8 livros que toda mulher deveria ler ao menos uma vez na vida
De clássicos do feminismo a romances contemporâneos, confira obras que abordam identidade, corpo, desejo, maternidade, liberdade e os papéis de gênero
O que significa ser mulher? Há séculos, pesquisadoras e filósofas tentam refletir sobre essa pergunta de diferentes maneiras, seja por meio de ensaios que questionam estruturas sociais ou por histórias de personagens que tentam escapar das expectativas colocadas sobre elas.
Abaixo, reunimos livros de diferentes épocas e estilos que nos ajudam a pensar sobre a experiência feminina para além de uma única definição. São títulos que falam sobre liberdade, desejo, maternidade, trabalho, beleza e identidade. Confira:
O Segundo Sexo, de Simone de Beauvoir
Publicado em 1949, o clássico continua sendo uma das principais referências para entender como a sociedade participa da construção da identidade feminina.
Ao investigar a história, a cultura, a sexualidade e os papéis atribuídos às mulheres, a filósofa questiona a ideia de que exista uma essência feminina determinada pela biologia.
Um Teto Todo Seu, de Virginia Woolf
O que uma mulher precisa para criar livremente? Para Virginia Woolf, uma das respostas passa por ter dinheiro e um espaço próprio.
A partir dessa premissa, a escritora reflete sobre as barreiras históricas enfrentadas pelas mulheres na literatura e na vida intelectual, discutindo independência, educação e liberdade criativa.
O Mito da Beleza, de Naomi Wolf
Aqui, a escritora investiga como os padrões de beleza podem funcionar como mecanismos de controle social.
O livro mostra como, mesmo diante de avanços em áreas como trabalho e direitos, novas cobranças relacionadas à aparência passaram a ocupar esse espaço, criando uma espécie de obrigação permanente de corresponder a um determinado ideal feminino.

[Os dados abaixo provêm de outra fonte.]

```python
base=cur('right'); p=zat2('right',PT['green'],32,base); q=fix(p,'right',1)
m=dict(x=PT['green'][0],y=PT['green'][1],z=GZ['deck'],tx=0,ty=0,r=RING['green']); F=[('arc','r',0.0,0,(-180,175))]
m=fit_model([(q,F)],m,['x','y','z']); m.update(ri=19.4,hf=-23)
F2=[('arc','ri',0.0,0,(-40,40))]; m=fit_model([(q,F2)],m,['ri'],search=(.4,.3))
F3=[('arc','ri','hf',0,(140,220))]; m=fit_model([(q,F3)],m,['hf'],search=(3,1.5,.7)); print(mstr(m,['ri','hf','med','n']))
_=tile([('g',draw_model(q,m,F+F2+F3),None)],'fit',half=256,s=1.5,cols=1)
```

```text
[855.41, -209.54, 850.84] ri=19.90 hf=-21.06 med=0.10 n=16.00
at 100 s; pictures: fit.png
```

O Acontecimento, de Annie Ernaux
Em uma narrativa autobiográfica, a escritora revisita o aborto clandestino que realizou na França dos anos 1960, quando o procedimento ainda era ilegal.
O relato ultrapassa a experiência individual para discutir classe social, vergonha, sexualidade e, sobretudo, o direito das mulheres de decidir sobre o próprio corpo.
A Redoma de Vidro, de Sylvia Plath
Publicado em 1963, o único romance de Sylvia Plath acompanha uma jovem que começa a questionar as expectativas colocadas sobre seu futuro.
Entre carreira, relacionamentos e os papéis esperados de uma mulher, a personagem experimenta uma sensação crescente de aprisionamento, em uma obra que também se tornou importante para pensar saúde mental e identidade feminina.
Calibã e a Bruxa, de Silvia Federici
Para quem quer uma leitura mais histórica, Silvia Federici investiga a relação entre a ascensão do capitalismo e a transformação do papel das mulheres na sociedade.
O livro aborda a divisão sexual do trabalho, o controle da reprodução e a perseguição às mulheres durante a transição para o sistema capitalista.
Corpos que Importam, de Judith Butler
Mais teórico, este livro questiona a maneira como gênero, sexo e corpo são compreendidos socialmente.
A autora investiga como normas culturais definem quais corpos e identidades são reconhecidos como legítimos, ampliando a discussão sobre o que significa ser mulher para além de uma definição puramente biológica.